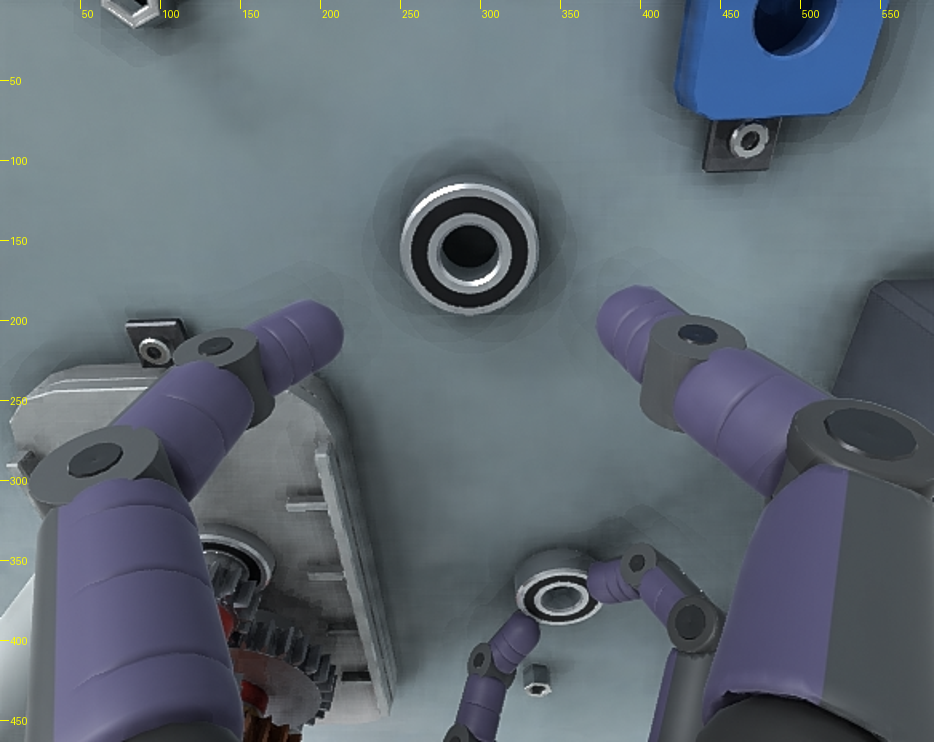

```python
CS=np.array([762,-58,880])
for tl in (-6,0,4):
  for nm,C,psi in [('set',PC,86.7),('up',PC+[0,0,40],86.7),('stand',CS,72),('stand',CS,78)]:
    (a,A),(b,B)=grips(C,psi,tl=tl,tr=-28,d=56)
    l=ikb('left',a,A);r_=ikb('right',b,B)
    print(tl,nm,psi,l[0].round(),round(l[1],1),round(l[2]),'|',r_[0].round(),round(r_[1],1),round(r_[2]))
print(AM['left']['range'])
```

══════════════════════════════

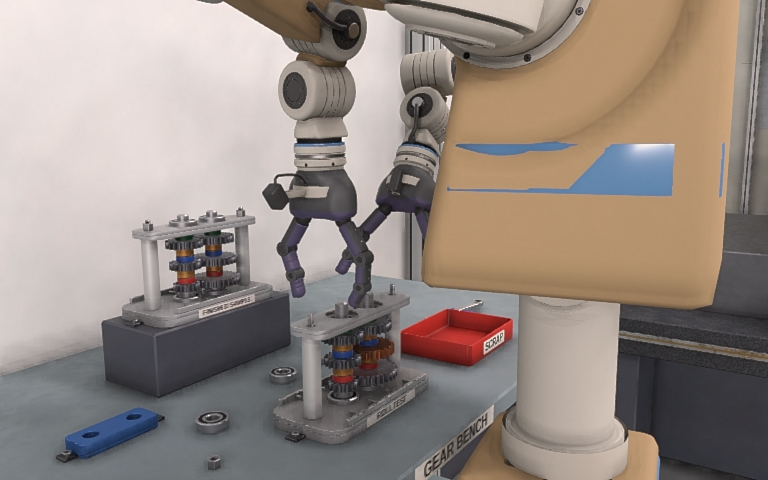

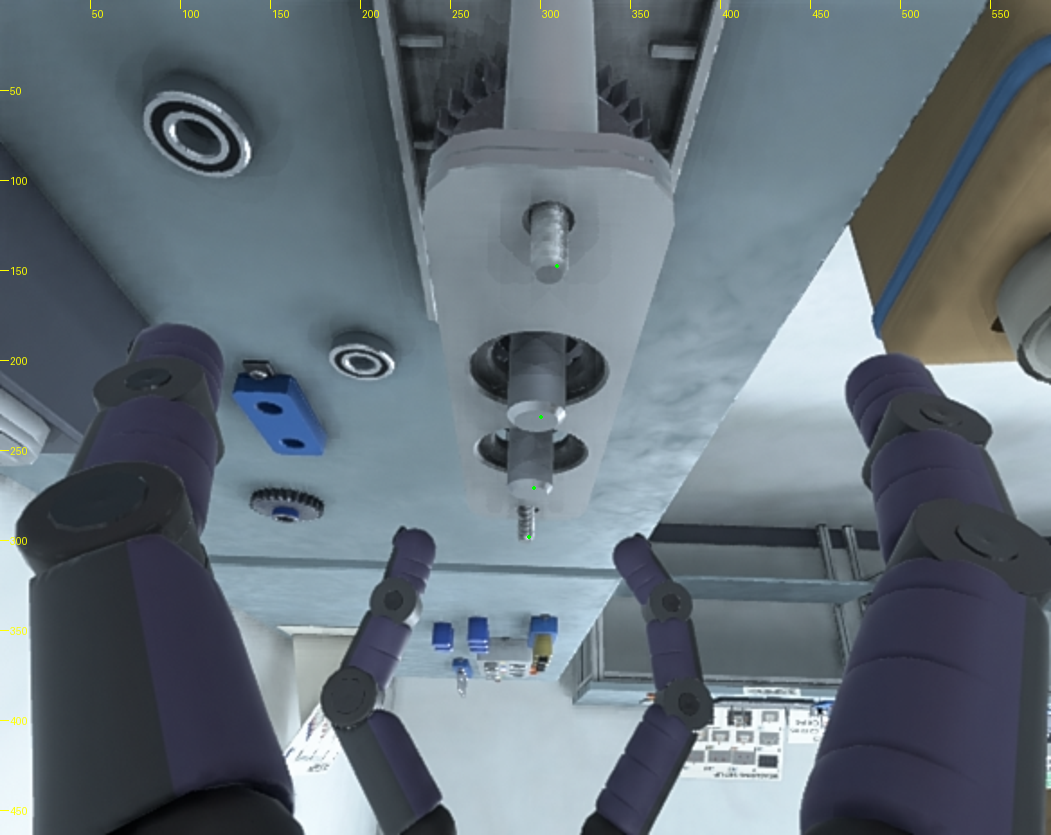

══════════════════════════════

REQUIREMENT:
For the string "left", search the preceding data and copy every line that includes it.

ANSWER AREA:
    l=ikb('left',a,A);r_=ikb('right',b,B)
print(AM['left']['range'])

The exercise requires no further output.